Is it possible to solve $k = \frac{x}{\ln(x)}$ for $x$?

Question

Is it possible to solve $k = \frac{x}{\ln(x)}$ for $x$? My suspicion after a fruitless hour of manipulation is that it is not.

Answer 1

It can be solved with the Lambert W function.

First let $y=\frac1x$. Then let $z=\ln(y)$, and use the Lambert W function. Then substitute back.

\begin{align*} k &= \frac{x}{\ln x} \\ k &= \frac{\frac1y}{\ln \frac1y} \\ k &= \frac{1}{y\ln \frac1y} \\ k &= -\frac{1}{y\ln y} \\ -\tfrac{1}k &= y\ln y \\ -\tfrac{1}k &= e^zz \\ W\left(-\tfrac{1}k\right) &= z \\ W\left(-\tfrac{1}k\right) &= \ln(y) \\ e^{W\left(-\tfrac{1}k\right)} &= y \\ e^{W\left(-\tfrac{1}k\right)} &= \tfrac1x \\ e^{-W\left(-\tfrac{1}k\right)} &= x \end{align*}

Hence $x= e^{-W\left(-\tfrac{1}k\right)} $.

Note that the Lambert W function is only defined for $x\geq-\tfrac{1}e$. Therefore we need $k>e$ or $k<0$. Otherwise there is no solution.

When $k>e$, we need to consider both branches of W. Then $x= e^{-W_0\left(-\tfrac{1}k\right)} \vee e^{-W_{-1}\left(-\tfrac{1}k\right)}$.

Note that we need the Lambert W function. If $e^{-W\left(-\tfrac{1}k\right)}$ could be written with just elementary functions, then $W(x)$ can be written using just elementary functions. But it has been proven that it can't.

Answer 2

Consider the function $f(x)=x-k\ln x$, defined for $x>0$. We have $$ \lim_{x\to\infty}f(x)=\infty $$ and $$ \lim_{x\to0}f(x)= \begin{cases} \infty & \text{if $k>0$}\\[4px] -\infty & \text{if $k<0$} \end{cases} $$

We already see that a solution for $f(x)=0$ (which is the same as your equation) exists when $k<0$, but this is not sufficient.
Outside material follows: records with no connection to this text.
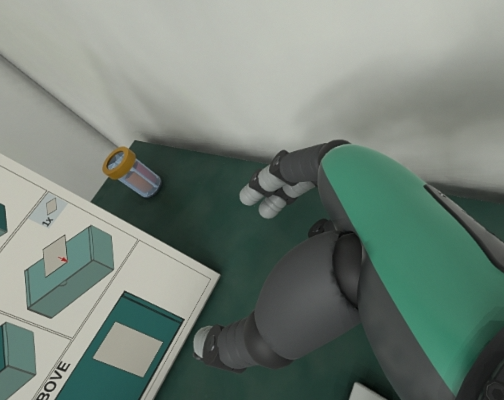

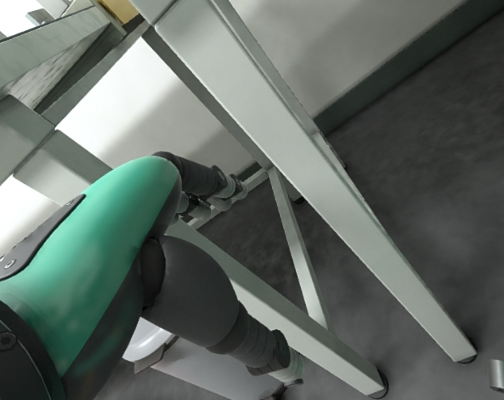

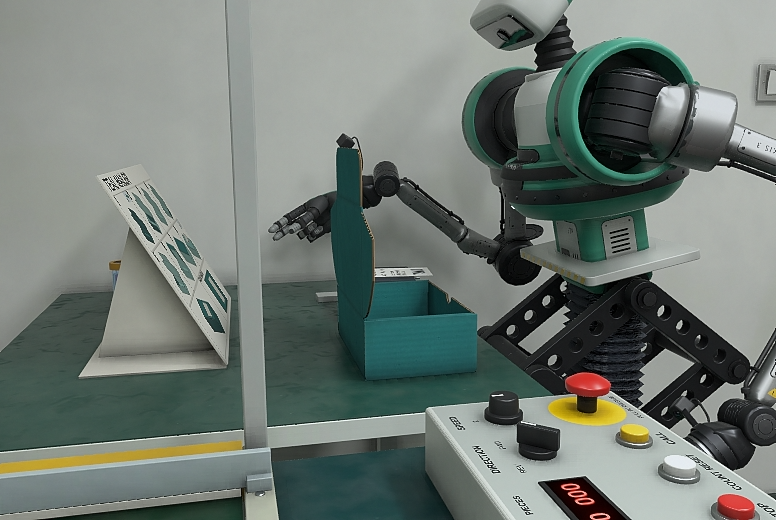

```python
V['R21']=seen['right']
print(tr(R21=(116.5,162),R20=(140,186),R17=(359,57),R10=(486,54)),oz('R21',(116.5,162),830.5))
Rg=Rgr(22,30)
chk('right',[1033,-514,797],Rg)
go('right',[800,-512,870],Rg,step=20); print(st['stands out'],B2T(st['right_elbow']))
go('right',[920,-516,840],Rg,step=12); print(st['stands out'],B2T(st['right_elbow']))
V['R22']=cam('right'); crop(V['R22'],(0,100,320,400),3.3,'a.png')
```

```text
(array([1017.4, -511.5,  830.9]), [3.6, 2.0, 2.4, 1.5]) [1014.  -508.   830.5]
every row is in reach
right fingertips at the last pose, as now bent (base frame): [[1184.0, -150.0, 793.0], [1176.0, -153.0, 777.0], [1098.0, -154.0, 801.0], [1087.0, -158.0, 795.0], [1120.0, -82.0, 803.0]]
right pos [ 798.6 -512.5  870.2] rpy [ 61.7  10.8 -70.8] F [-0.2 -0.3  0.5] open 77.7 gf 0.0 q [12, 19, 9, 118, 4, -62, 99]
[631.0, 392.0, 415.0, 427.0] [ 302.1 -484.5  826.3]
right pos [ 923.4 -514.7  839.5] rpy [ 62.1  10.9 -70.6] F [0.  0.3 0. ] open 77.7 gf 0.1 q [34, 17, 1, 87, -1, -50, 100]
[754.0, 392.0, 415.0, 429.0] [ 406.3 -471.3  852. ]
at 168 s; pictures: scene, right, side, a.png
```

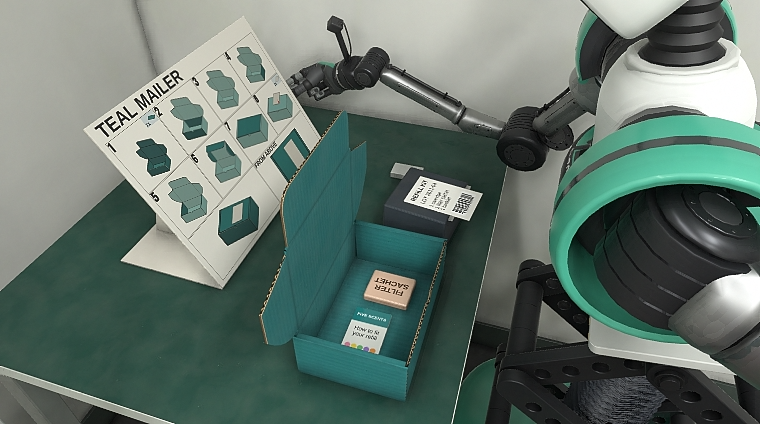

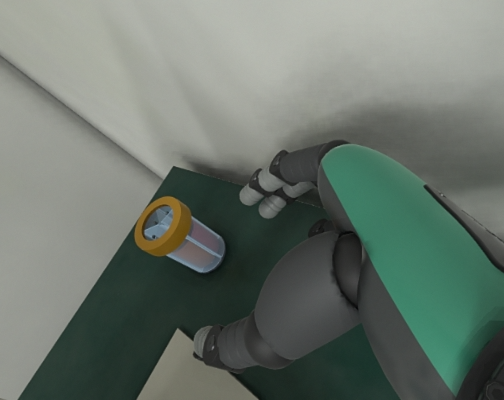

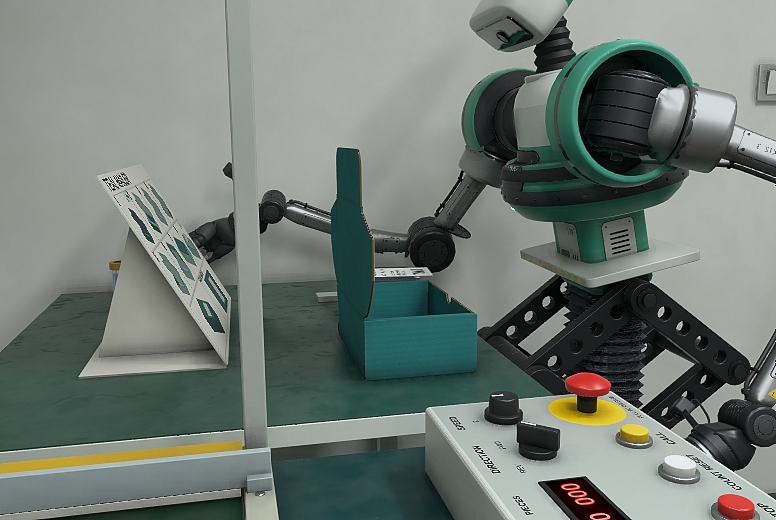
Consider the derivative $$ f'(x)=1-\frac{k}{x}=\frac{x-k}{x} $$

Case $k<0$

If $k<0$, the derivative is positive everywhere, so the function is increasing and we get a single solution.

Case $k=0$

There is no solution, because this would imply $x=0$, but the equation makes no sense for $x\le0$.

Case $k>0$

So let $k>0$. We see that the function has a minimum at $k$, with $$ f(k)=k(1-\ln k) $$ The number of solutions then depends on whether $1-\ln k$ is positive (no solution), zero (one solution) or negative (two solutions). Clearly, $1-\ln k>0$ if and only if $0<k<e$.

Summary

• no solution if $0<k<e$;

• one solution if $k=e$ or $k<0$

• two solutions if $k>e$.

With numerical methods you can approximate the solutions to the required accuracy.